Additionally, the company plans to raise its quarterly cash dividend 20
percent. TI’s new quarterly dividend rate will be $0.03 per quarter,
resulting in annual dividend payments of $0.12 per share. The company’s
previous dividend increase was announced in September 2004. TI has paid
dividends to its shareholders on an uninterrupted basis since June 1,
1962.
“TI’s leading position in high-growth markets and the strongest
balance sheet in our history are allowing us to deliver more value directly
to our shareholders with an additional large stock buyback and dividend
increase,” said Rich Templeton, TI’s president and chief executive
officer.
TI plans to repurchase shares at times and prices considered appropriate
by the company. TI has nearly completed its previously authorized buyback
programs, totaling $3 billion.
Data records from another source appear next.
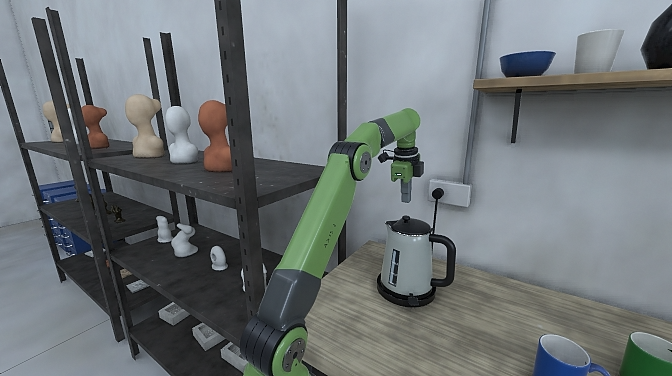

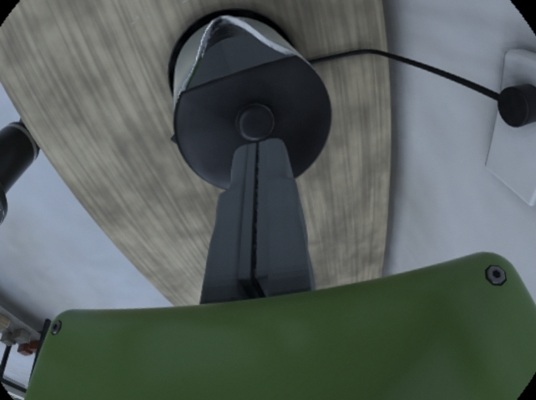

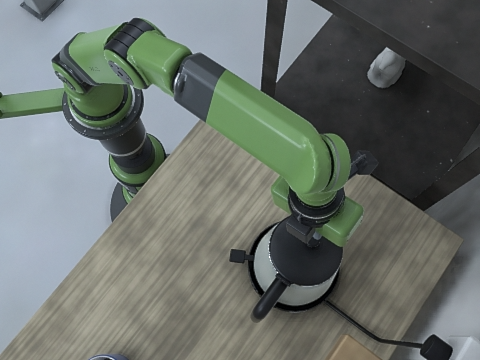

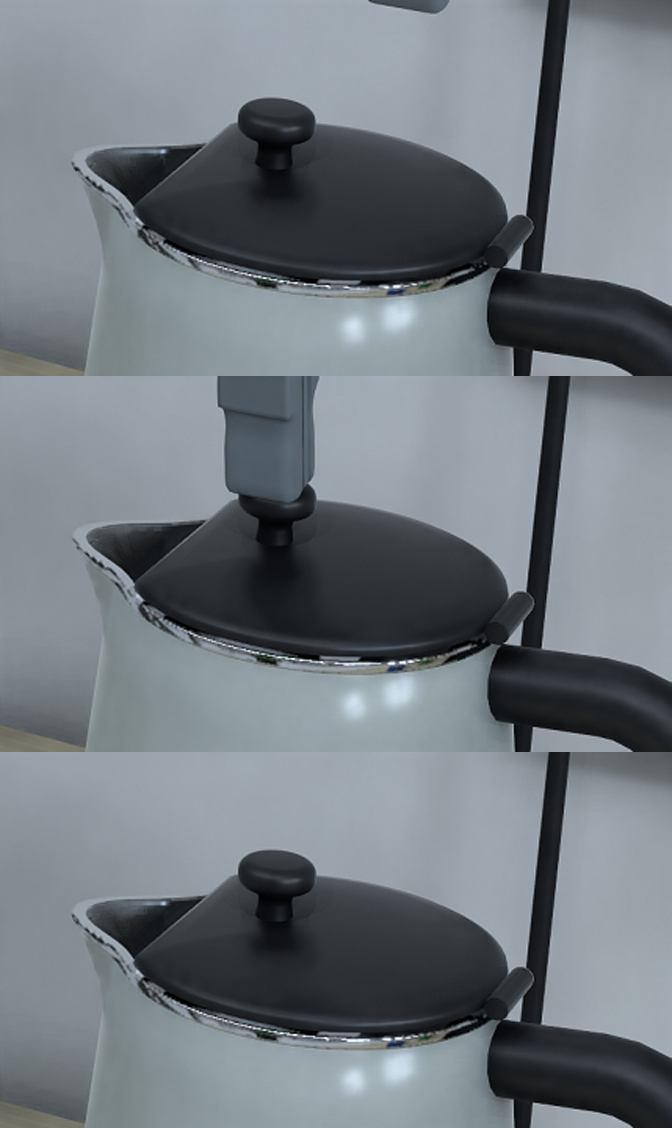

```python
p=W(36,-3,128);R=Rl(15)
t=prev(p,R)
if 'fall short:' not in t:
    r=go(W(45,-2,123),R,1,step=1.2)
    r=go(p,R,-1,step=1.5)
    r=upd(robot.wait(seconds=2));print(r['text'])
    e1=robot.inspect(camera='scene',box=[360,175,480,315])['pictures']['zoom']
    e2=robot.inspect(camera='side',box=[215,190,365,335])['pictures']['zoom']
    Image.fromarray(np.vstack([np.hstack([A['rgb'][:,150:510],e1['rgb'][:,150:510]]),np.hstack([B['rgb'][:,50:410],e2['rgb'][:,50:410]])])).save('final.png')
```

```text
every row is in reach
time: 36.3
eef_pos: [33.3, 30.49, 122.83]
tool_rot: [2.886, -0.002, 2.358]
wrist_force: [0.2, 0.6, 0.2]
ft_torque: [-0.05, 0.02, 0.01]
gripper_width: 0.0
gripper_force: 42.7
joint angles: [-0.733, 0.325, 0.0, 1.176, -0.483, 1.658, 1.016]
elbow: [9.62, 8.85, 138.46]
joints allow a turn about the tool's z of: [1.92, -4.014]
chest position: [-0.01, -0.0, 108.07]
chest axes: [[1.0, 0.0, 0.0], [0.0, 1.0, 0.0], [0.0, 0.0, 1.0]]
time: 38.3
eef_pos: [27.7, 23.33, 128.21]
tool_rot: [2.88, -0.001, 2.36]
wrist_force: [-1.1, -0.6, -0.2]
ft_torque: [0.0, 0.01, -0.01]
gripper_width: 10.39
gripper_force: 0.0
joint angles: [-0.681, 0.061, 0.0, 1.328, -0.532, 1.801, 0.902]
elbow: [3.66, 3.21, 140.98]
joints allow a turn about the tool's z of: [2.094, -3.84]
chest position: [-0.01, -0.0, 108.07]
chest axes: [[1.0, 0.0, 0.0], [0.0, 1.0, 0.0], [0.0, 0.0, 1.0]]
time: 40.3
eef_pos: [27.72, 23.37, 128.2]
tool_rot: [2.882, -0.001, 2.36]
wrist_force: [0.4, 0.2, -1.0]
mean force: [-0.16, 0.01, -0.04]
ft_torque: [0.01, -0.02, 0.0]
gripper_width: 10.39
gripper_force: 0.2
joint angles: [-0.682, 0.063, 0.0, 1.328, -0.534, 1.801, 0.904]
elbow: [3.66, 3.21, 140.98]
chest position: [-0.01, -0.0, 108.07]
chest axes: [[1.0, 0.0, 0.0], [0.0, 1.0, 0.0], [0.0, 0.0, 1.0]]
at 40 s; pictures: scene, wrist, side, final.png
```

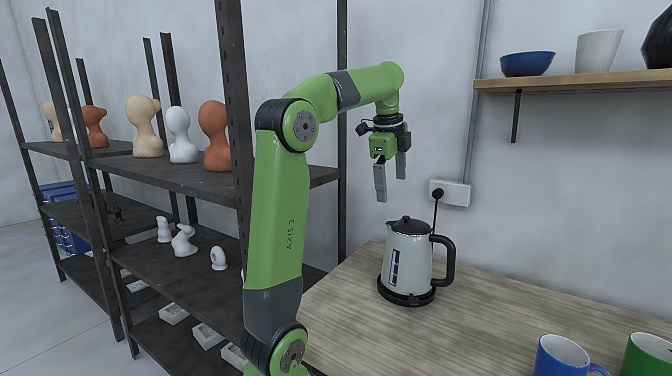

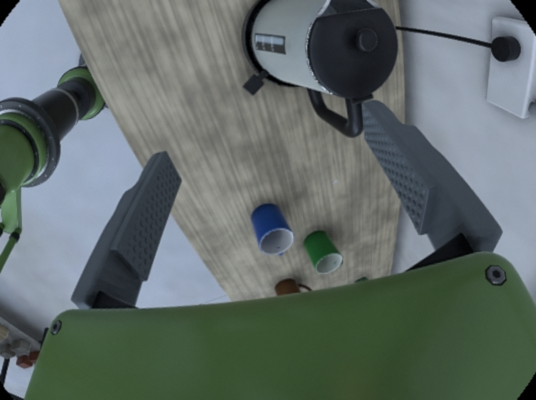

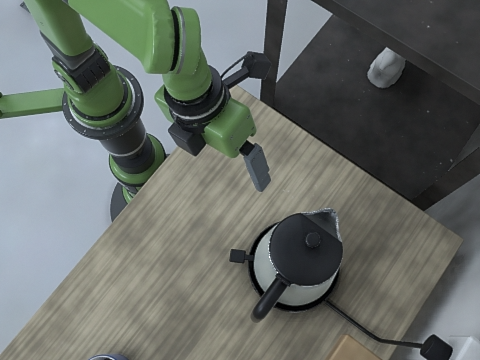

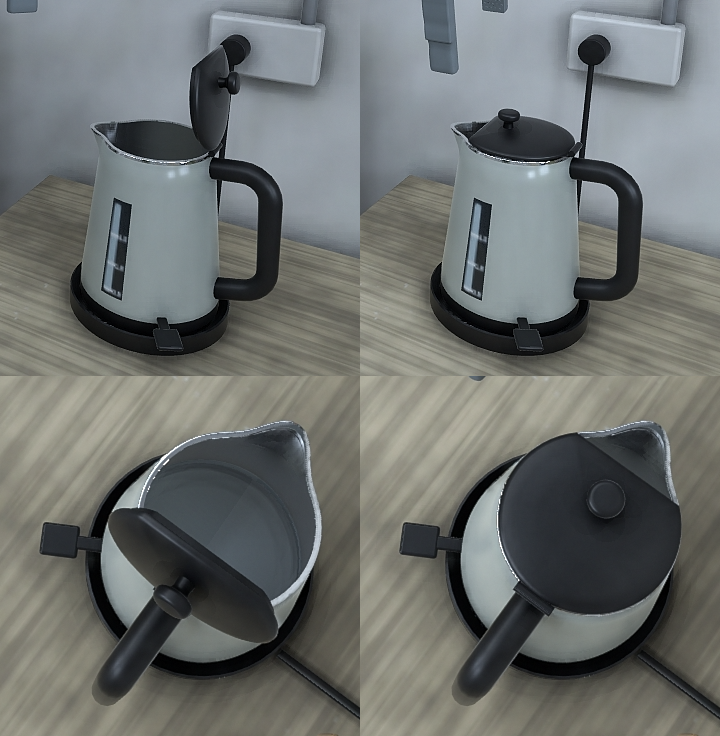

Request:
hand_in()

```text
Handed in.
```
When combined with today’s announcement,
the Board has authorized the repurchase of $5 billion of stock since September
2004. The company had 1623 million shares outstanding at the end of the
second quarter, June 30, 2005.
TI expects the first quarterly distribution of the new dividend will be
payable November 21, 2005, to stockholders of record on October 31, 2005,
contingent upon formal declaration by the Board of Directors at its regular
meeting in October.
TI currently pays a quarterly cash dividend of $0.025, or $0.10 annually.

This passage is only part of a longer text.